『古事記』中巻、「仲哀天皇」の条に鼻の欠けたイルカが登場します。
後に応神天皇となる太子が敦賀に宿った夜、夢にその地の神様が現れ、名前をさしあげましょう、明日の朝、改名のお祝いの贈り物を浜辺に置いておきますと告げられた。その贈り物が、浜を覆いつくすほどのたくさんの鼻の欠けたイルカだった。
さて、イルカを見たことがなかった宣長は、この箇所を読んで首をひねります。
なぜ鼻が欠けているのか。

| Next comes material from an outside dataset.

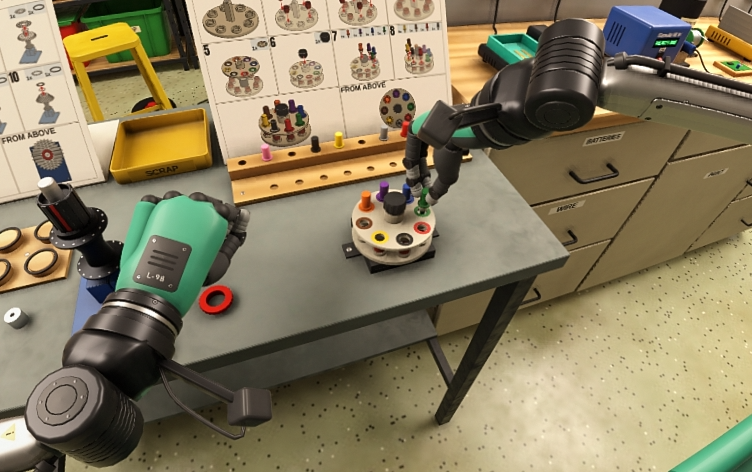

そもそもイルカってなんだ?
『古事記伝』草稿本では、「私はイルカを知らないから自信はない」と問題を留保しました。
こうして「イルカ問題」は、宣長の頭の引く出しに大切に仕舞い込まれます。
やがて日が立ち、イルカに詳しい人がいるという情報がもたらされ、やがてその生態のレポートが届けられました。それが、古座浦(今の和歌山県東牟婁郡串本町)に住む漁師・久七の談話でした。

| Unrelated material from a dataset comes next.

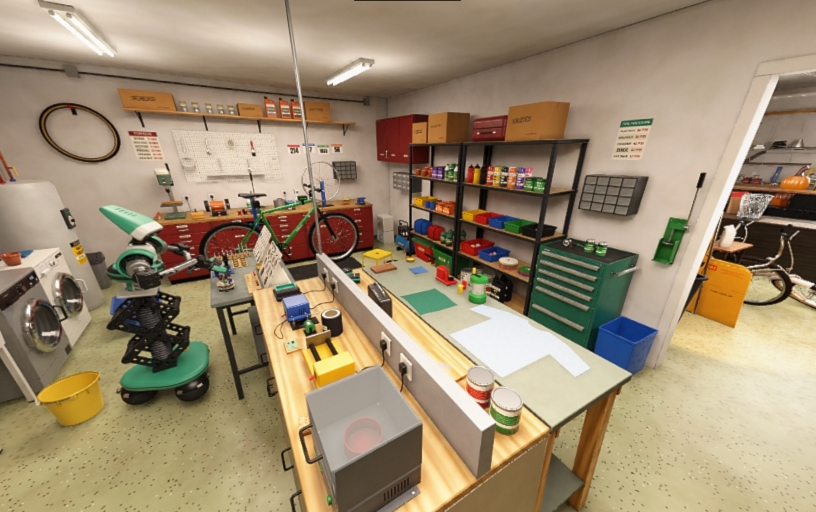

レポートは、使用していた『古事記』の該当箇所に貼り付けられ、再稿本執筆の時に活用されたのです。
「イルカ鯨の事、いるかの千本づれと申候て、数多くつれ沖よりをか(丘)寄るも、又をか(丘)より沖に出るも、かしら(頭)もたげてくろて来るもの也、釣には一向かからぬ物にて、早き事船に櫓五丁だて候ても近付がたく、依て見付次第もりを負せそのもりにや縄と申て四十ひろの縄をつけ、此はしに浮けを付る。扨もり負なから行を又尋て二のもりを負せぜひに取り申也。一本取り候へば必ず二本とれ候。其故はもりを負候へばあまたの内に友をいたはるが一本は必ず遠くは行ざる也。扨此鯨を心がけて取るといふにはあらず。見当り候時ばかり取候也。至極の大は一丈二尺、夫より九尺位のところ多候よし。右紀州古座浦久七と申猟師に人して尋申候」
真淵は宣長に「参宮人などに問い給え」と教えたが、旅人のもたらす情報は、宣長の研究をいっそう豊かにした。